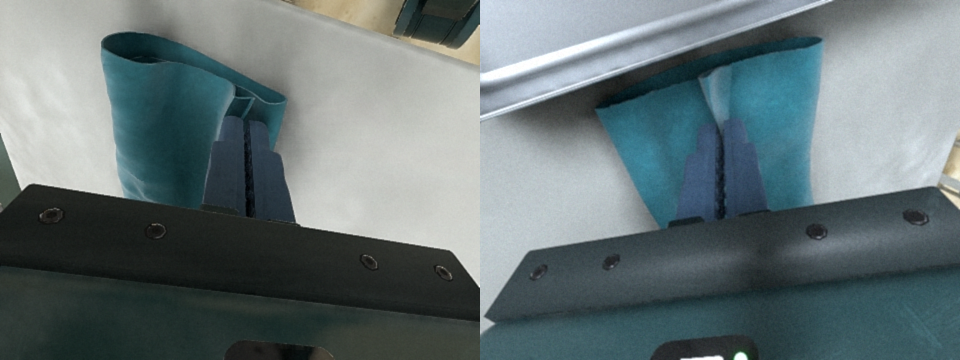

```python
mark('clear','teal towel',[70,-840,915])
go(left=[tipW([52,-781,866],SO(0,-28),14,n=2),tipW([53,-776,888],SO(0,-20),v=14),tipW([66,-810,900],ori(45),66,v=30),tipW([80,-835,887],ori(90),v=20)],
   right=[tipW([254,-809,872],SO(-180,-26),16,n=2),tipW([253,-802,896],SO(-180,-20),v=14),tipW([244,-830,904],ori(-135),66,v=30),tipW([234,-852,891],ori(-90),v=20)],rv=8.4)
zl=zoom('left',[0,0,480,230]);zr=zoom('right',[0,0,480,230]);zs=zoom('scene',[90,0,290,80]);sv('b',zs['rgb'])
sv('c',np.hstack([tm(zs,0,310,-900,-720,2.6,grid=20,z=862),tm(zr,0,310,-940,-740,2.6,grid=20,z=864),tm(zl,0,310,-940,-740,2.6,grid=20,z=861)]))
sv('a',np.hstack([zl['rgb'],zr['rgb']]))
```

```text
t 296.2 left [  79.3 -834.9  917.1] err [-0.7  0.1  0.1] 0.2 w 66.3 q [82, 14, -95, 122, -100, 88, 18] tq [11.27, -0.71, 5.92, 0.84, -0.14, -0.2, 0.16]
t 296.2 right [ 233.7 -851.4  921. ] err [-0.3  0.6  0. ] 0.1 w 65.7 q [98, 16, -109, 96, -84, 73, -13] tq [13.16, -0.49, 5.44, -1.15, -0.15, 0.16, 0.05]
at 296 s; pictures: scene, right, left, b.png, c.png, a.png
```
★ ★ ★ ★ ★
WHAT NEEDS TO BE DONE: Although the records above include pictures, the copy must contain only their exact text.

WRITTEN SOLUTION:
```python
mark('clear','teal towel',[70,-840,915])
go(left=[tipW([52,-781,866],SO(0,-28),14,n=2),tipW([53,-776,888],SO(0,-20),v=14),tipW([66,-810,900],ori(45),66,v=30),tipW([80,-835,887],ori(90),v=20)],
   right=[tipW([254,-809,872],SO(-180,-26),16,n=2),tipW([253,-802,896],SO(-180,-20),v=14),tipW([244,-830,904],ori(-135),66,v=30),tipW([234,-852,891],ori(-90),v=20)],rv=8.4)
zl=zoom('left',[0,0,480,230]);zr=zoom('right',[0,0,480,230]);zs=zoom('scene',[90,0,290,80]);sv('b',zs['rgb'])
sv('c',np.hstack([tm(zs,0,310,-900,-720,2.6,grid=20,z=862),tm(zr,0,310,-940,-740,2.6,grid=20,z=864),tm(zl,0,310,-940,-740,2.6,grid=20,z=861)]))
sv('a',np.hstack([zl['rgb'],zr['rgb']]))
```

```text
t 296.2 left [  79.3 -834.9  917.1] err [-0.7  0.1  0.1] 0.2 w 66.3 q [82, 14, -95, 122, -100, 88, 18] tq [11.27, -0.71, 5.92, 0.84, -0.14, -0.2, 0.16]
t 296.2 right [ 233.7 -851.4  921. ] err [-0.3  0.6  0. ] 0.1 w 65.7 q [98, 16, -109, 96, -84, 73, -13] tq [13.16, -0.49, 5.44, -1.15, -0.15, 0.16, 0.05]
at 296 s; pictures: scene, right, left, b.png, c.png, a.png
```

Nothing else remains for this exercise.